Walker had learned his art from leading Blind Lemon Jefferson around from bar to bar when Walker was a young teenager in Dallas. Jefferson can be heard playing long, spiky and, as it turned out, futuristic, guitar runs between vocal lines on some of his 1920s recordings. Walker put this approach above a Count Basie sound; "T-Bone's Boogie," for example, sounds like a Basie track, except that there is a lead guitar above it all instead of saxophone riffs. The guitar also takes the role of Basie himself, the piano on the Walker record being simply subsumed into the mix as a purely rhythmic instrument.
King expanded the Walker picture. In a sense, he could be called the Ray Charles of the blues. The size and color of his name even led to its use in the Beatles' track "Dig A Pony" from Let It Be (EMI, 1970). It is as if John Lennon was trying to bolster the song by including King's name in the lyrics (the Beatles' music was running a little dry at this point). Still, only a household name would suffice for a Beatles song; another person named in the same song is Doris Day. It shows how big King's name was by that time and how pervasive his music was and is.
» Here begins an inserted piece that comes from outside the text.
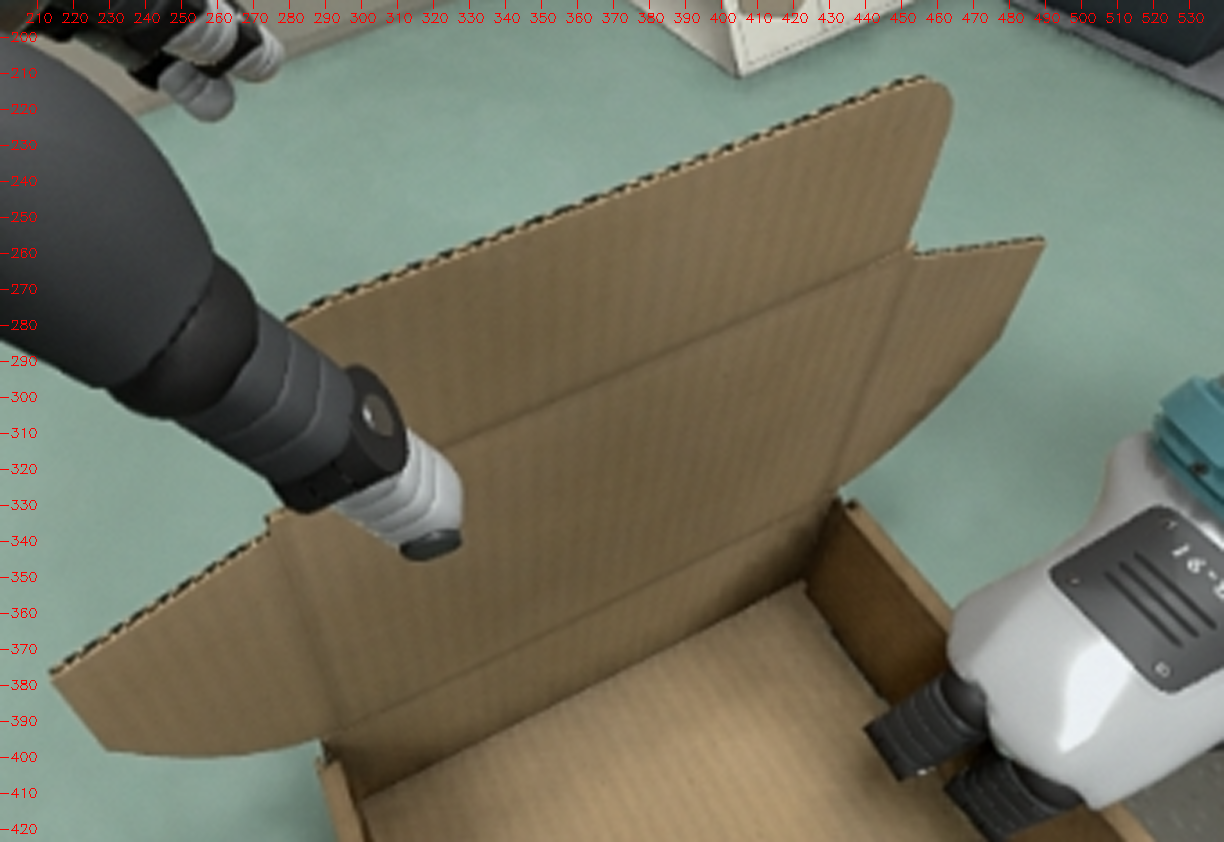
Muddy Waters had electrified the rural open-tuning bottleneck blues, and like that illustrious and deep acoustic music, painted a broad picture of daily life, a tapestry of that world. Willie Dixon added the more clearly aimed compositions (lyrically) for Waters to perform, that emphasized the swaggering persona of the slide guitar slinger—a type of advertising. Waters was the template for the Rolling Stones and other rock groups (groups of individuals) to follow—all rock is really Chicago blues.

King, however, looked forward and narrowed the focus of the blues to the passion of one man and his virtuoso solo guitar, the guitar dueting with the vocals, back and forth. His immediate influence was Walker, but Walker's sound is still the bouncy swing era, and his guitar does not dominate as the major instrumental voice in the ensemble. Some of Walkers's lyrics may have been serious, for example "Stormy Monday," but the words are still carried by the cheerful jazz-like backing.

King is therefore the origin of the Clapton/Hendrix/McLaughlin soloist tradition (though it is also possible to say that the violinist soloists of classical music, or even jazz soloists, are just as much the origin, and the origin of King too). The blues of the singer/soloist is more solitary and focused—Waters sang of the state of going home or of being a rolling stone, but King sings about the intense feeling of a particular occasion, such as that feeling at 3am when he's alone, or the currently existing fact that nobody loves him except his mother. He also, unusually for blues artists, brings in humor: for example, by saying that nobody loves him except his mother, but even she might be jiving too!

In this way, King has more in common with rock lyrics than with the more general lyrics of jazz and folk, or of Muddy Waters. King is a later and more pointed phenomenon than Waters. He is more "Foxy Lady" or "Purple Haze" than "Rolling And Tumbling" or "Hootchie Cootchie Man."

Born Riley B. King, the guitarist had his first hit with the evocative "3 O'Clock Blues" in 1951, where already the big thick electric sound of his solo lines can be heard. He soon recorded a series of classic tracks for the Crown label—these are "must-listens." Something in his sound is beyond most performers. Like the Jimmy Reed hits that appealed to The Rolling Stones, these bright and colorful records were 10 years ahead of their time. It is very polished music.

The same effect was communicated by his classic live album Live At The Regal (MCA, 1965). The sound and feeling is of the current day—or to use another word, timeless. It is also worth noting that King's sound is so big that he is probably the only blues guitarist able to be solidly presented with a horn section and thundering, flowing bass lines as if the instruments were fused completely together. He is a musical "one-stop shop."

King's strength and artistry was such that he could record a U2 song—"When Love Comes To Town"—in 1987 and become an authentic, seamless part of U2's act. This was no mere "guest artist" appearance. He could communicate to 17-year-old fans, and he did.

In 2008, he released what many commentators say is his best studio album since Blues On The Bayou (MCA, 1998), The T-Bone Burnett produced One Kind Favor (Geffen, 2008).